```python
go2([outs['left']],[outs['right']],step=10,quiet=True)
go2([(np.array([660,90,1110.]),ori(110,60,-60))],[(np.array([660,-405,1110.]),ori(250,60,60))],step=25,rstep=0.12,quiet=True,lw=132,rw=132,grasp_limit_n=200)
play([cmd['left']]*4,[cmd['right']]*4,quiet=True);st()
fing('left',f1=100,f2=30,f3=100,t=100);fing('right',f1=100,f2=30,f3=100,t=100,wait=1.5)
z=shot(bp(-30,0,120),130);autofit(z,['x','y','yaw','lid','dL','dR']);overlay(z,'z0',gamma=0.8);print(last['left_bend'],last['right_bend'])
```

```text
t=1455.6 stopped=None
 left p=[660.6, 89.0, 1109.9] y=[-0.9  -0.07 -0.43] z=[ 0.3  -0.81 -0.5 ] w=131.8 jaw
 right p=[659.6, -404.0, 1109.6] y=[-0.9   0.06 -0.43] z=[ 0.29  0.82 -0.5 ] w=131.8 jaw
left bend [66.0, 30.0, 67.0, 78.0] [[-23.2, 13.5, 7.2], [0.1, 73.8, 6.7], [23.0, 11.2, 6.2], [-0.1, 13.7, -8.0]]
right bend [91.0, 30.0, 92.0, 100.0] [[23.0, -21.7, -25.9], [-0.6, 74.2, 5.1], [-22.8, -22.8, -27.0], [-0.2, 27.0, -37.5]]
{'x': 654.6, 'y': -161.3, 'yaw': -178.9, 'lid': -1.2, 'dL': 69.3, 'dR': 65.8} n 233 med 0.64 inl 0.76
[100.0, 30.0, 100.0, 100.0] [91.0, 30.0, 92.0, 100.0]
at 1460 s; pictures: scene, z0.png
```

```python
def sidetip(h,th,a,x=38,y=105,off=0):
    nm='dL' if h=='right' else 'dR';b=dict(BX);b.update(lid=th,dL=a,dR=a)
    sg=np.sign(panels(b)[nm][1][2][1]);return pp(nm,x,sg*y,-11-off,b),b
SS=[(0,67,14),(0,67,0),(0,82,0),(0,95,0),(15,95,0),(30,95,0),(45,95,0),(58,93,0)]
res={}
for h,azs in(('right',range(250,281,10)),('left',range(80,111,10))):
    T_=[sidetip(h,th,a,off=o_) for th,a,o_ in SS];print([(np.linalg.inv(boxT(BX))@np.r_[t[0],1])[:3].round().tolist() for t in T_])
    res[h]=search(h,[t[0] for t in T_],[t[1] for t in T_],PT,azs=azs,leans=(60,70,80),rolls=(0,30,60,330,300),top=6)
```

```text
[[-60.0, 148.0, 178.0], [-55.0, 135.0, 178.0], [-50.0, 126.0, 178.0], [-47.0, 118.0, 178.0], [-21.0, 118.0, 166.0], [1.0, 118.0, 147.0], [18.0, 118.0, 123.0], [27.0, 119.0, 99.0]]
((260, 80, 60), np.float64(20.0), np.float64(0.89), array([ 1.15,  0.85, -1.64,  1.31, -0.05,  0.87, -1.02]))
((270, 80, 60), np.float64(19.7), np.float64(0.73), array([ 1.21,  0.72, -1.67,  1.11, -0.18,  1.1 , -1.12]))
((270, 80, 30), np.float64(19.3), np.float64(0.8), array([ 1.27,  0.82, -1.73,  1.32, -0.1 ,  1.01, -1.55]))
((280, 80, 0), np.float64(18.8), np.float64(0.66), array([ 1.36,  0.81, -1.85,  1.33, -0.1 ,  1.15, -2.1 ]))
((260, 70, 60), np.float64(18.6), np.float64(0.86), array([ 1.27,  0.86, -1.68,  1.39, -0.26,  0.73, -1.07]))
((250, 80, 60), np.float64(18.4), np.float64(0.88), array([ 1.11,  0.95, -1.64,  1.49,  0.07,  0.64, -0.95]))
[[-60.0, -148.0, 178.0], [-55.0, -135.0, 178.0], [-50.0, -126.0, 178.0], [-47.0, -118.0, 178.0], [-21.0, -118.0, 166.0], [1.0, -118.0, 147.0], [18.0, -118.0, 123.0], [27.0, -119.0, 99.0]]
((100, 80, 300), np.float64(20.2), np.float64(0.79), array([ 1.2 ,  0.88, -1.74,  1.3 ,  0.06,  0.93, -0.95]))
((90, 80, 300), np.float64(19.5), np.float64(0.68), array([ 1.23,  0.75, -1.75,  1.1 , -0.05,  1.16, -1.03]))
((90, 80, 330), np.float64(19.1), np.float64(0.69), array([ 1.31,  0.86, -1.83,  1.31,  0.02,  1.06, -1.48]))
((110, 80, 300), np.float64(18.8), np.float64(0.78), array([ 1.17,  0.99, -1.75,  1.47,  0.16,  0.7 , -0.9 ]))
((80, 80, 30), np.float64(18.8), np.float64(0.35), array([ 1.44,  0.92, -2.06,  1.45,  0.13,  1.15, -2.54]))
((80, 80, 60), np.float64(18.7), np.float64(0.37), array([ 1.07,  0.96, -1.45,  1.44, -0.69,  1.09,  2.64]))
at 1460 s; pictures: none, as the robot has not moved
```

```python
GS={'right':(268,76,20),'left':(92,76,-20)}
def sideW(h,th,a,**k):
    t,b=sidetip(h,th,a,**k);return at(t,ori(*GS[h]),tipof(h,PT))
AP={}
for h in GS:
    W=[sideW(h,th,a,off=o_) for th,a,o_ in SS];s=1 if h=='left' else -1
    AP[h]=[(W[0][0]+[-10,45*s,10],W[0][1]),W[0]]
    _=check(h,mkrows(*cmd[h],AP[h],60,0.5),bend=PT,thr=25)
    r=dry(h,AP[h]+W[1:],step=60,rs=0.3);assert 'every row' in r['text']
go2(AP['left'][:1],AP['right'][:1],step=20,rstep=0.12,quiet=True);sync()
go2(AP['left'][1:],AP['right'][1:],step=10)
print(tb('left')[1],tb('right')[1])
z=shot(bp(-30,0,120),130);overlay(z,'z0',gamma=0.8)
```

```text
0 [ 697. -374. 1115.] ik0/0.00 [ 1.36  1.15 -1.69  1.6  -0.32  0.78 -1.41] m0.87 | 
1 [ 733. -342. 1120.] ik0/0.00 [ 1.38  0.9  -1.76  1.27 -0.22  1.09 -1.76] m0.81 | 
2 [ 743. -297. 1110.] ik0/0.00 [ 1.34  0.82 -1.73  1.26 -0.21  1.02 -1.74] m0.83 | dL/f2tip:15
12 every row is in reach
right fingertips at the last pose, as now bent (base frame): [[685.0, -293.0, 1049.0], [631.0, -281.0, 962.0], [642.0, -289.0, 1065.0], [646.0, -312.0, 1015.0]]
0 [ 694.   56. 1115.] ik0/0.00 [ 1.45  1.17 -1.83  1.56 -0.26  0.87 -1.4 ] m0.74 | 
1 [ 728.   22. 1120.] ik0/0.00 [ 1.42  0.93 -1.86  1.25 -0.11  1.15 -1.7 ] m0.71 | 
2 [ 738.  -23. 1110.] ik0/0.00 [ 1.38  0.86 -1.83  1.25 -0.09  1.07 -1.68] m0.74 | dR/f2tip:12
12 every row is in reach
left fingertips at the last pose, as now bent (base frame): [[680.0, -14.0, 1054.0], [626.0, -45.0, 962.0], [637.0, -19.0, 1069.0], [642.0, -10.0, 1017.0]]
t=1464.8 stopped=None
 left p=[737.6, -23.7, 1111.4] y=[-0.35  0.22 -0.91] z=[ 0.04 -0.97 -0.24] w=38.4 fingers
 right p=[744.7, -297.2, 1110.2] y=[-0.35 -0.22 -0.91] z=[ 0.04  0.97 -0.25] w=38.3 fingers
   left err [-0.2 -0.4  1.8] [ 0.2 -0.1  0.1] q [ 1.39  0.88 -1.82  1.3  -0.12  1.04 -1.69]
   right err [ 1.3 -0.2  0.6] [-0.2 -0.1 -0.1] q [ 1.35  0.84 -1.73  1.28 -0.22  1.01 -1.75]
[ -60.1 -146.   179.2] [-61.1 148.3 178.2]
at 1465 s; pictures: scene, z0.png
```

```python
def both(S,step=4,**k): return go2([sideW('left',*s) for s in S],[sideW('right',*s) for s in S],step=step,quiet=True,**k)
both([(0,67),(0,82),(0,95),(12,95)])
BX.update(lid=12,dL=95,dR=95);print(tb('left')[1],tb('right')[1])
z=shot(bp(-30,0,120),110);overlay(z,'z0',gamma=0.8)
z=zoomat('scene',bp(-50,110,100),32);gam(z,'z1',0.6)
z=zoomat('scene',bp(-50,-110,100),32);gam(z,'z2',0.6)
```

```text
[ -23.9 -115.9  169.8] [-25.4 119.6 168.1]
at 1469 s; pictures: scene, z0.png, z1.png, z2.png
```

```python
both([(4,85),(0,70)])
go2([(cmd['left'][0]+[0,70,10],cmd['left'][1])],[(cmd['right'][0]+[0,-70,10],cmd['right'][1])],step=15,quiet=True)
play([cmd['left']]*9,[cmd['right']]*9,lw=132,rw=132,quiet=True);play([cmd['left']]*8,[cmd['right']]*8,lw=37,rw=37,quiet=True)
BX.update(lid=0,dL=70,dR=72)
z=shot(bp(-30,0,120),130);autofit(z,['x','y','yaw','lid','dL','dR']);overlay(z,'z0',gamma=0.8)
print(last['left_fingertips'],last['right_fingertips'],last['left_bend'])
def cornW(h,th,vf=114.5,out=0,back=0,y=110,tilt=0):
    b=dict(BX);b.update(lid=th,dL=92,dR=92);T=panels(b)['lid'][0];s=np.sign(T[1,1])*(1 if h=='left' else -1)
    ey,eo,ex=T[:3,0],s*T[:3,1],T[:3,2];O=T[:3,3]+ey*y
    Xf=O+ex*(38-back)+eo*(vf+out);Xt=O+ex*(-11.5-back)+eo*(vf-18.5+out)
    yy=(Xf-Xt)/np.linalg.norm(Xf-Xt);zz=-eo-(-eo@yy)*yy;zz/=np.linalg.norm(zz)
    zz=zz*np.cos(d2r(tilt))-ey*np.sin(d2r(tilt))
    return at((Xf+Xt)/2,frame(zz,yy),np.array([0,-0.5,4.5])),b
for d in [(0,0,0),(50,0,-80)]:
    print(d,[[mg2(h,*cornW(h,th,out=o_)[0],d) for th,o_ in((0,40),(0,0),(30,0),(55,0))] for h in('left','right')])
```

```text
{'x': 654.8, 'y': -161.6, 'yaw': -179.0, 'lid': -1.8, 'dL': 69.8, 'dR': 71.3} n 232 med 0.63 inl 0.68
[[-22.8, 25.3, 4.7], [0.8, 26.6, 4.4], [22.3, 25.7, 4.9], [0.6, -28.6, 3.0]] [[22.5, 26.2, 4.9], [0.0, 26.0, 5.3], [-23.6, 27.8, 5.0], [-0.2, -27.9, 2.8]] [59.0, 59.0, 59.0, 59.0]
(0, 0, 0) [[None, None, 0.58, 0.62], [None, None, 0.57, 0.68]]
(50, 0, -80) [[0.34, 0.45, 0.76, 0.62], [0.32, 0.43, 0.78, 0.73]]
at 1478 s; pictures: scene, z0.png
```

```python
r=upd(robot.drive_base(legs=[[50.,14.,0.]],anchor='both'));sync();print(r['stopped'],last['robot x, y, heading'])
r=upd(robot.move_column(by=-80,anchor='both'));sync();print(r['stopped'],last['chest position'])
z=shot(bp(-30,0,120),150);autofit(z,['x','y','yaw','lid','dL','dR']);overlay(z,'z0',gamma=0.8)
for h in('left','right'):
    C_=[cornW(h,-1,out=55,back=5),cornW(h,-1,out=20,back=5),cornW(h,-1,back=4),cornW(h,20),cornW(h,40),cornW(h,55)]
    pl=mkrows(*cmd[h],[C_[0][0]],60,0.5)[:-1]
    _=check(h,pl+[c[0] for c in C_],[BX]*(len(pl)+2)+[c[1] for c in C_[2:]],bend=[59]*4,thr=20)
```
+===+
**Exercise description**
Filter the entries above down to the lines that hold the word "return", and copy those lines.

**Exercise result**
    sg=np.sign(panels(b)[nm][1][2][1]);return pp(nm,x,sg*y,-11-off,b),b
    t,b=sidetip(h,th,a,**k);return at(t,ori(*GS[h]),tipof(h,PT))
def both(S,step=4,**k): return go2([sideW('left',*s) for s in S],[sideW('right',*s) for s in S],step=step,quiet=True,**k)
    return at((Xf+Xt)/2,frame(zz,yy),np.array([0,-0.5,4.5])),b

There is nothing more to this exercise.